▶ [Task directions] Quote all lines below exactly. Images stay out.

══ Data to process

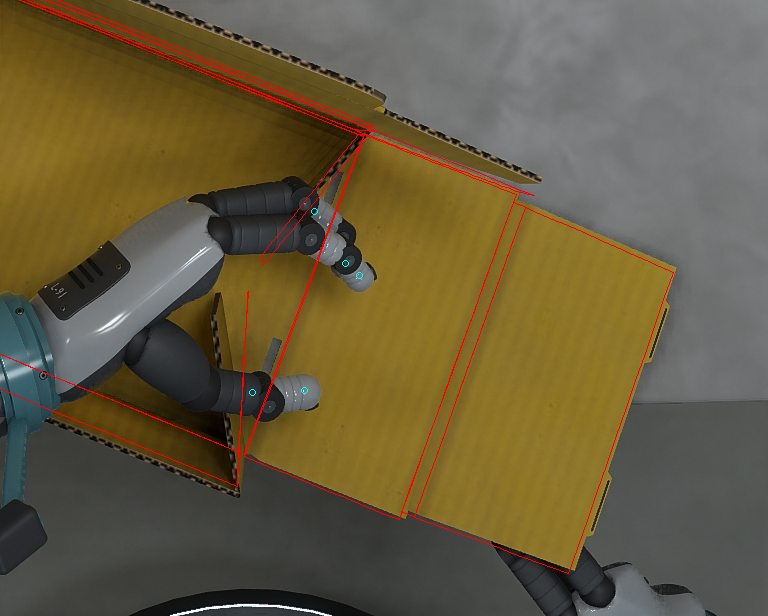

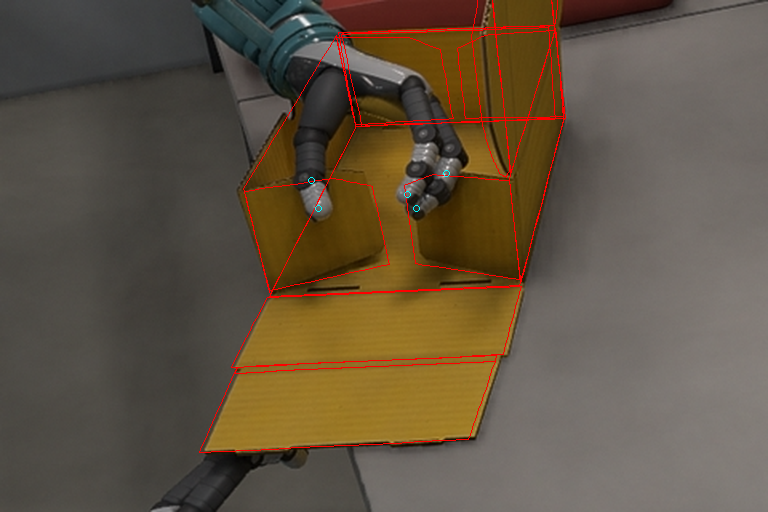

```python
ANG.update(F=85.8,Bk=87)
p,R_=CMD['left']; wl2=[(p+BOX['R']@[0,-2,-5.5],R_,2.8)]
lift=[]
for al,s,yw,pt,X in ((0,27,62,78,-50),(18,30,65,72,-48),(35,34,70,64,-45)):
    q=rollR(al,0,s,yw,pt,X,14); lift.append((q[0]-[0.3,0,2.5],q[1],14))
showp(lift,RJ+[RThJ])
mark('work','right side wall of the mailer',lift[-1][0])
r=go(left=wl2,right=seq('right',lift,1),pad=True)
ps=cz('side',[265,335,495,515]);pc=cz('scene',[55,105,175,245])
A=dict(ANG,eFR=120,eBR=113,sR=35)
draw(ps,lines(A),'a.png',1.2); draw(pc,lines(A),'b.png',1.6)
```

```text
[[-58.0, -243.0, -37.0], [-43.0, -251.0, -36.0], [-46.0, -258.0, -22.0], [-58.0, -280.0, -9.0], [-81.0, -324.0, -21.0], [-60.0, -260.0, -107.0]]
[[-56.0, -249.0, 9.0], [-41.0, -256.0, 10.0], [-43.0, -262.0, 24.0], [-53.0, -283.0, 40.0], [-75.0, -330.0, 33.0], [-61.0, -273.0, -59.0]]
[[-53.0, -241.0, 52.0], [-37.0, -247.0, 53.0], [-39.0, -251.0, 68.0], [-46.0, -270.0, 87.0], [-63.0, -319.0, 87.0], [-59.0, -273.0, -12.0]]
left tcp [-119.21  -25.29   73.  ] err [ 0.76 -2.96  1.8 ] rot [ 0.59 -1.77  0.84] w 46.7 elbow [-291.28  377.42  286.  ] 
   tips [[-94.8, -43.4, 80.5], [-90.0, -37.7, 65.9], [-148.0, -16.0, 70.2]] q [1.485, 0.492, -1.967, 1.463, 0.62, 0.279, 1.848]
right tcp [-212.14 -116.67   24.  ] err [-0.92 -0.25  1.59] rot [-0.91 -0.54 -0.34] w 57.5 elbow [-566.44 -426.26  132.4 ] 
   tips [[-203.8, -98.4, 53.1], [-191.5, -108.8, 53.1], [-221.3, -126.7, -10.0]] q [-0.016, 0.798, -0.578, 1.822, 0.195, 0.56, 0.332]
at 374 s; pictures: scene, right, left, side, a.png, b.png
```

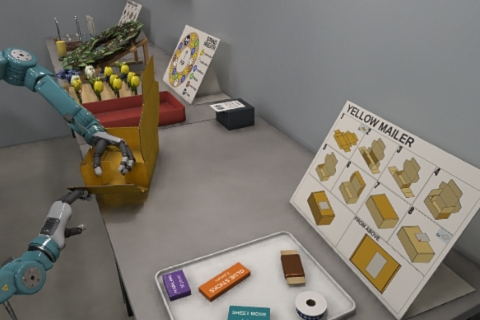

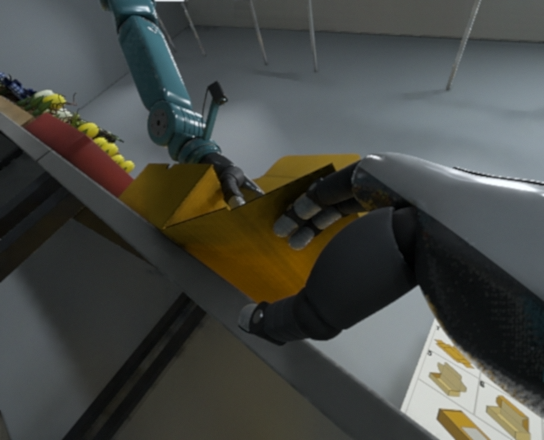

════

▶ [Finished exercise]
```python
ANG.update(F=85.8,Bk=87)
p,R_=CMD['left']; wl2=[(p+BOX['R']@[0,-2,-5.5],R_,2.8)]
lift=[]
for al,s,yw,pt,X in ((0,27,62,78,-50),(18,30,65,72,-48),(35,34,70,64,-45)):
    q=rollR(al,0,s,yw,pt,X,14); lift.append((q[0]-[0.3,0,2.5],q[1],14))
showp(lift,RJ+[RThJ])
mark('work','right side wall of the mailer',lift[-1][0])
r=go(left=wl2,right=seq('right',lift,1),pad=True)
ps=cz('side',[265,335,495,515]);pc=cz('scene',[55,105,175,245])
A=dict(ANG,eFR=120,eBR=113,sR=35)
draw(ps,lines(A),'a.png',1.2); draw(pc,lines(A),'b.png',1.6)
```

```text
[[-58.0, -243.0, -37.0], [-43.0, -251.0, -36.0], [-46.0, -258.0, -22.0], [-58.0, -280.0, -9.0], [-81.0, -324.0, -21.0], [-60.0, -260.0, -107.0]]
[[-56.0, -249.0, 9.0], [-41.0, -256.0, 10.0], [-43.0, -262.0, 24.0], [-53.0, -283.0, 40.0], [-75.0, -330.0, 33.0], [-61.0, -273.0, -59.0]]
[[-53.0, -241.0, 52.0], [-37.0, -247.0, 53.0], [-39.0, -251.0, 68.0], [-46.0, -270.0, 87.0], [-63.0, -319.0, 87.0], [-59.0, -273.0, -12.0]]
left tcp [-119.21  -25.29   73.  ] err [ 0.76 -2.96  1.8 ] rot [ 0.59 -1.77  0.84] w 46.7 elbow [-291.28  377.42  286.  ] 
   tips [[-94.8, -43.4, 80.5], [-90.0, -37.7, 65.9], [-148.0, -16.0, 70.2]] q [1.485, 0.492, -1.967, 1.463, 0.62, 0.279, 1.848]
right tcp [-212.14 -116.67   24.  ] err [-0.92 -0.25  1.59] rot [-0.91 -0.54 -0.34] w 57.5 elbow [-566.44 -426.26  132.4 ] 
   tips [[-203.8, -98.4, 53.1], [-191.5, -108.8, 53.1], [-221.3, -126.7, -10.0]] q [-0.016, 0.798, -0.578, 1.822, 0.195, 0.56, 0.332]
at 374 s; pictures: scene, right, left, side, a.png, b.png
```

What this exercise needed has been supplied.